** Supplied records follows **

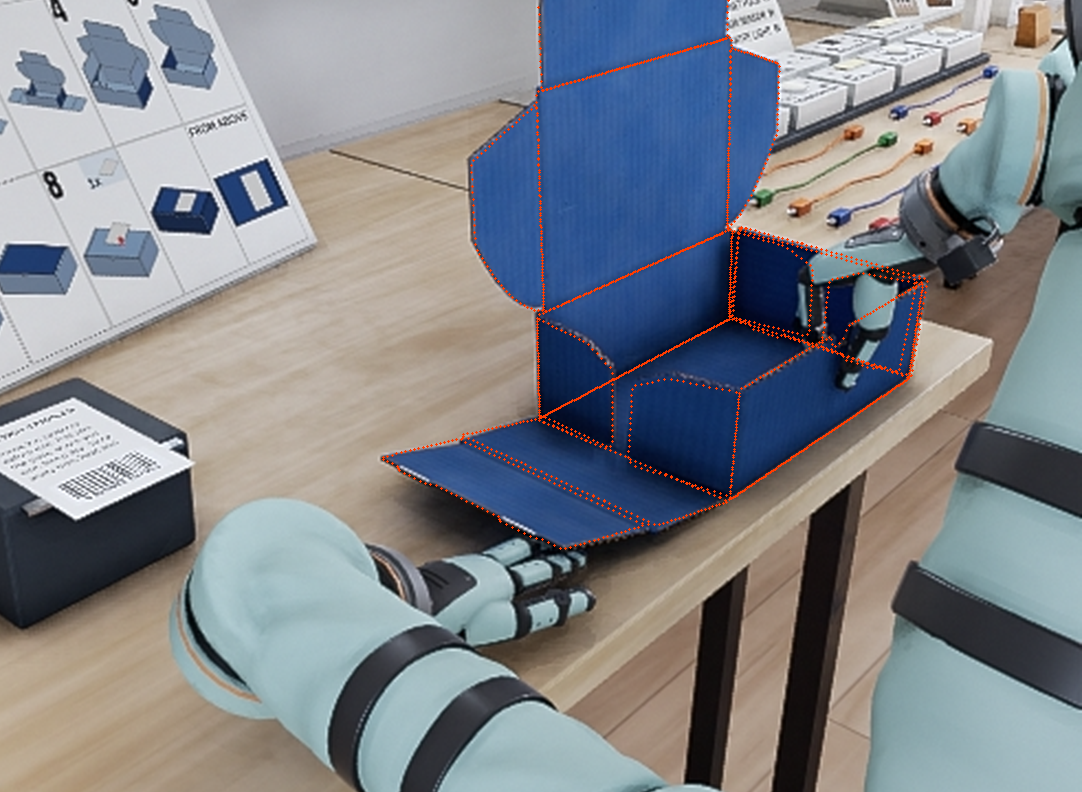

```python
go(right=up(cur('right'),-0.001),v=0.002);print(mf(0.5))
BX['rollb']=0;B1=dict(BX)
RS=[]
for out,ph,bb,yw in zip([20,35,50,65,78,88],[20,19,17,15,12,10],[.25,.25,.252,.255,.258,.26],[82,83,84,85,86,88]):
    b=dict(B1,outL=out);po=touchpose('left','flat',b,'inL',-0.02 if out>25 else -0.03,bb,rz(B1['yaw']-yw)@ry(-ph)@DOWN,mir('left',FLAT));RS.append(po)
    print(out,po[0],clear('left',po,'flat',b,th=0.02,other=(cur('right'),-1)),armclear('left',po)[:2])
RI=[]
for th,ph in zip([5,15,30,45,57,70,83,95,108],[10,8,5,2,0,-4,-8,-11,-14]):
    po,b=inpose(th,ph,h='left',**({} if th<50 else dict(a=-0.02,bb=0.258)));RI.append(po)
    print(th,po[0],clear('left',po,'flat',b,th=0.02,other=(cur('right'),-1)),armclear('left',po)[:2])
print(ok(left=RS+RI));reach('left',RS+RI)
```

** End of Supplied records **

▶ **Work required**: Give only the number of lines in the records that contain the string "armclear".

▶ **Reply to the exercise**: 2